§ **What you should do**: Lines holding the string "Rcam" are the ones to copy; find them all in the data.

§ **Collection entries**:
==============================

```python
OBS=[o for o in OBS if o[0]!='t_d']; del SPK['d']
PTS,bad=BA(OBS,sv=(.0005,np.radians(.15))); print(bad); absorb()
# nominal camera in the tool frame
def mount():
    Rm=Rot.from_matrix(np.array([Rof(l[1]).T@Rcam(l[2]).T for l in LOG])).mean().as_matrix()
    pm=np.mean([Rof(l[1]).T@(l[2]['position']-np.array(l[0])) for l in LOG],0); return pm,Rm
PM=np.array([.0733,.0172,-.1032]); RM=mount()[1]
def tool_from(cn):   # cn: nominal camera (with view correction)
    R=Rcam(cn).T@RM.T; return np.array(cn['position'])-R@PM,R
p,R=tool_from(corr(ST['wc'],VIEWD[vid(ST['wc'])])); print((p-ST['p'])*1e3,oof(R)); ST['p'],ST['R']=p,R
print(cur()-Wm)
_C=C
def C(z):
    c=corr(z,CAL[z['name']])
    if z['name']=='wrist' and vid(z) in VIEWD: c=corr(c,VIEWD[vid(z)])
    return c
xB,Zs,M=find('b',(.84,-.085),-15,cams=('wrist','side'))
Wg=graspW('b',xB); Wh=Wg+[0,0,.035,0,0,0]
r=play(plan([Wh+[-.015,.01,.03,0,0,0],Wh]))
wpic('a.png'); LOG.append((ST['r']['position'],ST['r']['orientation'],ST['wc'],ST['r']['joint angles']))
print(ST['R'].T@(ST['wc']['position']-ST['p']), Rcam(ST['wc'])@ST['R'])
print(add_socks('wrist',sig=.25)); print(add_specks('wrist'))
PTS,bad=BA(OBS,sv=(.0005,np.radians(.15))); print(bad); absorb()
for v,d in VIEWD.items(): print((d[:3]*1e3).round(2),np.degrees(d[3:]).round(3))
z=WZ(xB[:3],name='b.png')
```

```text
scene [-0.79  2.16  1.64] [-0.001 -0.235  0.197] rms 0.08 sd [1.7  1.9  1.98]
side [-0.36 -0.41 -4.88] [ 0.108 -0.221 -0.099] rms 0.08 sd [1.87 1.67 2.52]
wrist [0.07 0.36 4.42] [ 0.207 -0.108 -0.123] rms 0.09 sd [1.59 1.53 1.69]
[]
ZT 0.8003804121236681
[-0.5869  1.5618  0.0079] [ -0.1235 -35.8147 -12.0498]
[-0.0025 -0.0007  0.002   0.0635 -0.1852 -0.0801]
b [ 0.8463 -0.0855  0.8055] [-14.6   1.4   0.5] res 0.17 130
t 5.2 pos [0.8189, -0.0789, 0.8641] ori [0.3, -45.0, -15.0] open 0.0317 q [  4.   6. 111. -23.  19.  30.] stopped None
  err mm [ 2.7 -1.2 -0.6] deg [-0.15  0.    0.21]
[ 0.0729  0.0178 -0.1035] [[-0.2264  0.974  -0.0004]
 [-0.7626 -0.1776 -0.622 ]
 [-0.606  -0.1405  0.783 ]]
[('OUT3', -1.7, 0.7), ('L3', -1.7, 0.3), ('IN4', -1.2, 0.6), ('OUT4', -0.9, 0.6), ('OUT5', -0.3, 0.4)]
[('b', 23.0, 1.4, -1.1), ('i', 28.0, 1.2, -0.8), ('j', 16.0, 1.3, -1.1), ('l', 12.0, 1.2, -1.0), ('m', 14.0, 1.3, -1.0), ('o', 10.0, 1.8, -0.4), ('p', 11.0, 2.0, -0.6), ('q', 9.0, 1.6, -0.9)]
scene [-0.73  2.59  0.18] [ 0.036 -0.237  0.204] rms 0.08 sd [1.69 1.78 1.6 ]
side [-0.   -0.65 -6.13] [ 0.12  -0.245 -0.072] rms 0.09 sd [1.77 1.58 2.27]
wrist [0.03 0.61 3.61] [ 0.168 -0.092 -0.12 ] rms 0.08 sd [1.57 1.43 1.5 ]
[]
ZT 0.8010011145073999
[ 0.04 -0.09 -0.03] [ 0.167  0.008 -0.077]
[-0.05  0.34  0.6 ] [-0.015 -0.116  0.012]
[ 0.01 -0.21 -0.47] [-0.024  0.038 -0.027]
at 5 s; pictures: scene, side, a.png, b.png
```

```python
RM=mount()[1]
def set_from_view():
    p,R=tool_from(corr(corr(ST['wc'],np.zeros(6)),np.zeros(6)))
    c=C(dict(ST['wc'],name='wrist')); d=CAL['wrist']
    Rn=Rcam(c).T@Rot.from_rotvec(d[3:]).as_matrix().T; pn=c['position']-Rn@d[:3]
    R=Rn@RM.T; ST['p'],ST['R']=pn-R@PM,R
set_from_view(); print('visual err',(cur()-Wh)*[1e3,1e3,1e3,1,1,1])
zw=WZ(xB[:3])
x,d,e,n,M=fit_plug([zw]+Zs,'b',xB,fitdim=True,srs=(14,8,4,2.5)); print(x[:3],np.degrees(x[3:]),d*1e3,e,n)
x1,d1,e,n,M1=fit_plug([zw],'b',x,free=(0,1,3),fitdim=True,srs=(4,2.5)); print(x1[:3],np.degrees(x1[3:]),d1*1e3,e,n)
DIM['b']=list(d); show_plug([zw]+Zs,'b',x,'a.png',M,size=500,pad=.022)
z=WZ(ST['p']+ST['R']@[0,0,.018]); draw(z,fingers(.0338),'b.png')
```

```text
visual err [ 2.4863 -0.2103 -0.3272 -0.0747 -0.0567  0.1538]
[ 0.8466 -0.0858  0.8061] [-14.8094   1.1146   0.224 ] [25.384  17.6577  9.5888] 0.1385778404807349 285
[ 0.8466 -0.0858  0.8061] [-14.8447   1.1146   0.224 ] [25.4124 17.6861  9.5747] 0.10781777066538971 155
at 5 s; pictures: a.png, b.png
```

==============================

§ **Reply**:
    Rm=Rot.from_matrix(np.array([Rof(l[1]).T@Rcam(l[2]).T for l in LOG])).mean().as_matrix()
    R=Rcam(cn).T@RM.T; return np.array(cn['position'])-R@PM,R
print(ST['R'].T@(ST['wc']['position']-ST['p']), Rcam(ST['wc'])@ST['R'])
    Rn=Rcam(c).T@Rot.from_rotvec(d[3:]).as_matrix().T; pn=c['position']-Rn@d[:3]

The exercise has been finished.